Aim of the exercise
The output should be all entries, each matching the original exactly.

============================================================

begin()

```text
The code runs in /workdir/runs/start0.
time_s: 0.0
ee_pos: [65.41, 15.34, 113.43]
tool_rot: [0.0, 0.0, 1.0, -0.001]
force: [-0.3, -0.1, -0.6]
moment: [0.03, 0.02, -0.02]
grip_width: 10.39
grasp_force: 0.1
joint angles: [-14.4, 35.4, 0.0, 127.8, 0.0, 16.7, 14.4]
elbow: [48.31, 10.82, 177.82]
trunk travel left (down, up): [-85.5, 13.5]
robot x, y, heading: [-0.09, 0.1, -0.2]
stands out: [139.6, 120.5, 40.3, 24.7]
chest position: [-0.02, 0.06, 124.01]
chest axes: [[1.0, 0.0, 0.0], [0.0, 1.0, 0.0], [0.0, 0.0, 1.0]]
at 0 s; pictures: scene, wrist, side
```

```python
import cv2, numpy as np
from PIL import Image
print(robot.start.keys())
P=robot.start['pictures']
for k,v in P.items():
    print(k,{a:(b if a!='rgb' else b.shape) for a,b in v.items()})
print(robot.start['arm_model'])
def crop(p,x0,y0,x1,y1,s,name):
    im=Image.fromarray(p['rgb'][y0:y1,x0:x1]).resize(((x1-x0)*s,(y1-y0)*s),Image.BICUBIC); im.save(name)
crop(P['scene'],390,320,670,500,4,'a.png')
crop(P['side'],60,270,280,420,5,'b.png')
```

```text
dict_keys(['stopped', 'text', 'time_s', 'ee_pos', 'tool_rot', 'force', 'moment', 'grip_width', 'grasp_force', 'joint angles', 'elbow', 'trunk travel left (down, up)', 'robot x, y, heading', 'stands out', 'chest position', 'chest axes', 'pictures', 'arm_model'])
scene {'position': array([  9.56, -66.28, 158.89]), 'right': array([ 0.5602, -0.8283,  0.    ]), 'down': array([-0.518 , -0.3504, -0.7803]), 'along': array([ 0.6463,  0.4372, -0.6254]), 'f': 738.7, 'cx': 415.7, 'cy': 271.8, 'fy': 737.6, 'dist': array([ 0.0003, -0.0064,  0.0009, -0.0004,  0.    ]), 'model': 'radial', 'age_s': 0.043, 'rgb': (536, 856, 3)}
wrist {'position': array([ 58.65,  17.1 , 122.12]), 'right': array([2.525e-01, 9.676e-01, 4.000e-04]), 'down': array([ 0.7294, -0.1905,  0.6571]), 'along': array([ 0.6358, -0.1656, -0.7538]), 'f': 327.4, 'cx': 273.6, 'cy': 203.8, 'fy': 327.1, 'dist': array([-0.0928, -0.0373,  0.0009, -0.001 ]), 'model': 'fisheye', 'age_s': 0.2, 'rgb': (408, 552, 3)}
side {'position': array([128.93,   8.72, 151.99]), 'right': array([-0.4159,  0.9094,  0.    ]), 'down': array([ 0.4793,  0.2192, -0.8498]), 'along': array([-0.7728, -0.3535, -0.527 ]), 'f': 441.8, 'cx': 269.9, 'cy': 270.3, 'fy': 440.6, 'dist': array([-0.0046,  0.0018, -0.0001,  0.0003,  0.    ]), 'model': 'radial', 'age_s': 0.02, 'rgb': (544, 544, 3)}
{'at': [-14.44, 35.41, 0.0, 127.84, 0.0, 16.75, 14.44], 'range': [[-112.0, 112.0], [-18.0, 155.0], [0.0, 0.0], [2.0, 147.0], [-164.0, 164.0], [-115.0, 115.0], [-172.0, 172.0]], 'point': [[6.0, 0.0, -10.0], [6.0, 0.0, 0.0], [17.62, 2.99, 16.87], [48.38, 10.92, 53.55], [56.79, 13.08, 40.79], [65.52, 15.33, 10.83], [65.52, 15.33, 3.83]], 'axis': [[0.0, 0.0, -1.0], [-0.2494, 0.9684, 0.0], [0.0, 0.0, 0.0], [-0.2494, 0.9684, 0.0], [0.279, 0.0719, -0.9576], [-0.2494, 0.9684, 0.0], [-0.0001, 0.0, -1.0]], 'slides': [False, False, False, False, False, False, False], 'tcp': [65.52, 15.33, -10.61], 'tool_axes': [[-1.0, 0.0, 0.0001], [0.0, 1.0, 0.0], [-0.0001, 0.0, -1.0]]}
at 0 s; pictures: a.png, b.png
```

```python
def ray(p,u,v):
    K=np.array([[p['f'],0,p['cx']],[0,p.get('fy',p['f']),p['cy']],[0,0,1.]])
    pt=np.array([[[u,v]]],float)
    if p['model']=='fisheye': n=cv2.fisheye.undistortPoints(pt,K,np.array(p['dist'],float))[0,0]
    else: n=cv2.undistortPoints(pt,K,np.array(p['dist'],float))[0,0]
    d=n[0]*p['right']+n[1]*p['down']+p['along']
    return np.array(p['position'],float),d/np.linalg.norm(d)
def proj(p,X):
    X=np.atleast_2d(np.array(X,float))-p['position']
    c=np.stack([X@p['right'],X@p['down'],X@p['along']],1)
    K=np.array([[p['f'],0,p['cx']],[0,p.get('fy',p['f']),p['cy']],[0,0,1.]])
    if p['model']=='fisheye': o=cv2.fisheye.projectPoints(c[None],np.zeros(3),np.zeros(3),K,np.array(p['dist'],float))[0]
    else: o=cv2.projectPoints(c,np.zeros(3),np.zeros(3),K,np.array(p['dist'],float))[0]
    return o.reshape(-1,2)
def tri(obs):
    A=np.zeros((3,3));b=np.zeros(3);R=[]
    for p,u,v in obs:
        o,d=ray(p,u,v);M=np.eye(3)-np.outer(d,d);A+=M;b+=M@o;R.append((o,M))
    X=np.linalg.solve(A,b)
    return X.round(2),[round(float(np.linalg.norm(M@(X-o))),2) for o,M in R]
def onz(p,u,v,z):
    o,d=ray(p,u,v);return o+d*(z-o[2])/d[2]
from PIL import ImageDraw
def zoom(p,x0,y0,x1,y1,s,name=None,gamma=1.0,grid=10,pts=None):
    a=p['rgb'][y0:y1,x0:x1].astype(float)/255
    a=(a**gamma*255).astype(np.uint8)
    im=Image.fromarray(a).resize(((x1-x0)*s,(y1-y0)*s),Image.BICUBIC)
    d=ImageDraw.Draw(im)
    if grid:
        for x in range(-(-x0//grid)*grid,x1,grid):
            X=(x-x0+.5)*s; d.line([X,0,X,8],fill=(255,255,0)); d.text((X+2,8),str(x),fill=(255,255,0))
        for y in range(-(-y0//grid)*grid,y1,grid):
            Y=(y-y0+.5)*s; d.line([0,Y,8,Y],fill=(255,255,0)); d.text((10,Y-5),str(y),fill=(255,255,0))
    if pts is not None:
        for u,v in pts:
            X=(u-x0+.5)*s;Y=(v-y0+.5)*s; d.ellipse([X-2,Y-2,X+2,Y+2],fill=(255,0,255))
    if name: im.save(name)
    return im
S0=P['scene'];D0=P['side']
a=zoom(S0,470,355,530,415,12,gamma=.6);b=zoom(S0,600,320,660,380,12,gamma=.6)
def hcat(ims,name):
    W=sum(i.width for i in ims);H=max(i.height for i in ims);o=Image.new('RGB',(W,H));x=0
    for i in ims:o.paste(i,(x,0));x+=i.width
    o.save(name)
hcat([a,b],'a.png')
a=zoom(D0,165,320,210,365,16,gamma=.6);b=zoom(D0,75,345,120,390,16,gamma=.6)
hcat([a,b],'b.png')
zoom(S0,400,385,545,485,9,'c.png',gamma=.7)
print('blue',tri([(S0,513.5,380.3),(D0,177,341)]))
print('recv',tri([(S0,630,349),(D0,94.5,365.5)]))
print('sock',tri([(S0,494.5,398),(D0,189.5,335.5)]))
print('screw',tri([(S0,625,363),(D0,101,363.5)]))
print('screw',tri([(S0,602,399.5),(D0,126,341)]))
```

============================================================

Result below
begin()

```text
The code runs in /workdir/runs/start0.
time_s: 0.0
ee_pos: [65.41, 15.34, 113.43]
tool_rot: [0.0, 0.0, 1.0, -0.001]
force: [-0.3, -0.1, -0.6]
moment: [0.03, 0.02, -0.02]
grip_width: 10.39
grasp_force: 0.1
joint angles: [-14.4, 35.4, 0.0, 127.8, 0.0, 16.7, 14.4]
elbow: [48.31, 10.82, 177.82]
trunk travel left (down, up): [-85.5, 13.5]
robot x, y, heading: [-0.09, 0.1, -0.2]
stands out: [139.6, 120.5, 40.3, 24.7]
chest position: [-0.02, 0.06, 124.01]
chest axes: [[1.0, 0.0, 0.0], [0.0, 1.0, 0.0], [0.0, 0.0, 1.0]]
at 0 s; pictures: scene, wrist, side
```

```python
import cv2, numpy as np
from PIL import Image
print(robot.start.keys())
P=robot.start['pictures']
for k,v in P.items():
    print(k,{a:(b if a!='rgb' else b.shape) for a,b in v.items()})
print(robot.start['arm_model'])
def crop(p,x0,y0,x1,y1,s,name):
    im=Image.fromarray(p['rgb'][y0:y1,x0:x1]).resize(((x1-x0)*s,(y1-y0)*s),Image.BICUBIC); im.save(name)
crop(P['scene'],390,320,670,500,4,'a.png')
crop(P['side'],60,270,280,420,5,'b.png')
```

```text
dict_keys(['stopped', 'text', 'time_s', 'ee_pos', 'tool_rot', 'force', 'moment', 'grip_width', 'grasp_force', 'joint angles', 'elbow', 'trunk travel left (down, up)', 'robot x, y, heading', 'stands out', 'chest position', 'chest axes', 'pictures', 'arm_model'])
scene {'position': array([  9.56, -66.28, 158.89]), 'right': array([ 0.5602, -0.8283,  0.    ]), 'down': array([-0.518 , -0.3504, -0.7803]), 'along': array([ 0.6463,  0.4372, -0.6254]), 'f': 738.7, 'cx': 415.7, 'cy': 271.8, 'fy': 737.6, 'dist': array([ 0.0003, -0.0064,  0.0009, -0.0004,  0.    ]), 'model': 'radial', 'age_s': 0.043, 'rgb': (536, 856, 3)}
wrist {'position': array([ 58.65,  17.1 , 122.12]), 'right': array([2.525e-01, 9.676e-01, 4.000e-04]), 'down': array([ 0.7294, -0.1905,  0.6571]), 'along': array([ 0.6358, -0.1656, -0.7538]), 'f': 327.4, 'cx': 273.6, 'cy': 203.8, 'fy': 327.1, 'dist': array([-0.0928, -0.0373,  0.0009, -0.001 ]), 'model': 'fisheye', 'age_s': 0.2, 'rgb': (408, 552, 3)}
side {'position': array([128.93,   8.72, 151.99]), 'right': array([-0.4159,  0.9094,  0.    ]), 'down': array([ 0.4793,  0.2192, -0.8498]), 'along': array([-0.7728, -0.3535, -0.527 ]), 'f': 441.8, 'cx': 269.9, 'cy': 270.3, 'fy': 440.6, 'dist': array([-0.0046,  0.0018, -0.0001,  0.0003,  0.    ]), 'model': 'radial', 'age_s': 0.02, 'rgb': (544, 544, 3)}
{'at': [-14.44, 35.41, 0.0, 127.84, 0.0, 16.75, 14.44], 'range': [[-112.0, 112.0], [-18.0, 155.0], [0.0, 0.0], [2.0, 147.0], [-164.0, 164.0], [-115.0, 115.0], [-172.0, 172.0]], 'point': [[6.0, 0.0, -10.0], [6.0, 0.0, 0.0], [17.62, 2.99, 16.87], [48.38, 10.92, 53.55], [56.79, 13.08, 40.79], [65.52, 15.33, 10.83], [65.52, 15.33, 3.83]], 'axis': [[0.0, 0.0, -1.0], [-0.2494, 0.9684, 0.0], [0.0, 0.0, 0.0], [-0.2494, 0.9684, 0.0], [0.279, 0.0719, -0.9576], [-0.2494, 0.9684, 0.0], [-0.0001, 0.0, -1.0]], 'slides': [False, False, False, False, False, False, False], 'tcp': [65.52, 15.33, -10.61], 'tool_axes': [[-1.0, 0.0, 0.0001], [0.0, 1.0, 0.0], [-0.0001, 0.0, -1.0]]}
at 0 s; pictures: a.png, b.png
```

```python
def ray(p,u,v):
    K=np.array([[p['f'],0,p['cx']],[0,p.get('fy',p['f']),p['cy']],[0,0,1.]])
    pt=np.array([[[u,v]]],float)
    if p['model']=='fisheye': n=cv2.fisheye.undistortPoints(pt,K,np.array(p['dist'],float))[0,0]
    else: n=cv2.undistortPoints(pt,K,np.array(p['dist'],float))[0,0]
    d=n[0]*p['right']+n[1]*p['down']+p['along']
    return np.array(p['position'],float),d/np.linalg.norm(d)
def proj(p,X):
    X=np.atleast_2d(np.array(X,float))-p['position']
    c=np.stack([X@p['right'],X@p['down'],X@p['along']],1)
    K=np.array([[p['f'],0,p['cx']],[0,p.get('fy',p['f']),p['cy']],[0,0,1.]])
    if p['model']=='fisheye': o=cv2.fisheye.projectPoints(c[None],np.zeros(3),np.zeros(3),K,np.array(p['dist'],float))[0]
    else: o=cv2.projectPoints(c,np.zeros(3),np.zeros(3),K,np.array(p['dist'],float))[0]
    return o.reshape(-1,2)
def tri(obs):
    A=np.zeros((3,3));b=np.zeros(3);R=[]
    for p,u,v in obs:
        o,d=ray(p,u,v);M=np.eye(3)-np.outer(d,d);A+=M;b+=M@o;R.append((o,M))
    X=np.linalg.solve(A,b)
    return X.round(2),[round(float(np.linalg.norm(M@(X-o))),2) for o,M in R]
def onz(p,u,v,z):
    o,d=ray(p,u,v);return o+d*(z-o[2])/d[2]
from PIL import ImageDraw
def zoom(p,x0,y0,x1,y1,s,name=None,gamma=1.0,grid=10,pts=None):
    a=p['rgb'][y0:y1,x0:x1].astype(float)/255
    a=(a**gamma*255).astype(np.uint8)
    im=Image.fromarray(a).resize(((x1-x0)*s,(y1-y0)*s),Image.BICUBIC)
    d=ImageDraw.Draw(im)
    if grid:
        for x in range(-(-x0//grid)*grid,x1,grid):
            X=(x-x0+.5)*s; d.line([X,0,X,8],fill=(255,255,0)); d.text((X+2,8),str(x),fill=(255,255,0))
        for y in range(-(-y0//grid)*grid,y1,grid):
            Y=(y-y0+.5)*s; d.line([0,Y,8,Y],fill=(255,255,0)); d.text((10,Y-5),str(y),fill=(255,255,0))
    if pts is not None:
        for u,v in pts:
            X=(u-x0+.5)*s;Y=(v-y0+.5)*s; d.ellipse([X-2,Y-2,X+2,Y+2],fill=(255,0,255))
    if name: im.save(name)
    return im
S0=P['scene'];D0=P['side']
a=zoom(S0,470,355,530,415,12,gamma=.6);b=zoom(S0,600,320,660,380,12,gamma=.6)
def hcat(ims,name):
    W=sum(i.width for i in ims);H=max(i.height for i in ims);o=Image.new('RGB',(W,H));x=0
    for i in ims:o.paste(i,(x,0));x+=i.width
    o.save(name)
hcat([a,b],'a.png')
a=zoom(D0,165,320,210,365,16,gamma=.6);b=zoom(D0,75,345,120,390,16,gamma=.6)
hcat([a,b],'b.png')
zoom(S0,400,385,545,485,9,'c.png',gamma=.7)
print('blue',tri([(S0,513.5,380.3),(D0,177,341)]))
print('recv',tri([(S0,630,349),(D0,94.5,365.5)]))
print('sock',tri([(S0,494.5,398),(D0,189.5,335.5)]))
print('screw',tri([(S0,625,363),(D0,101,363.5)]))
print('screw',tri([(S0,602,399.5),(D0,126,341)]))
```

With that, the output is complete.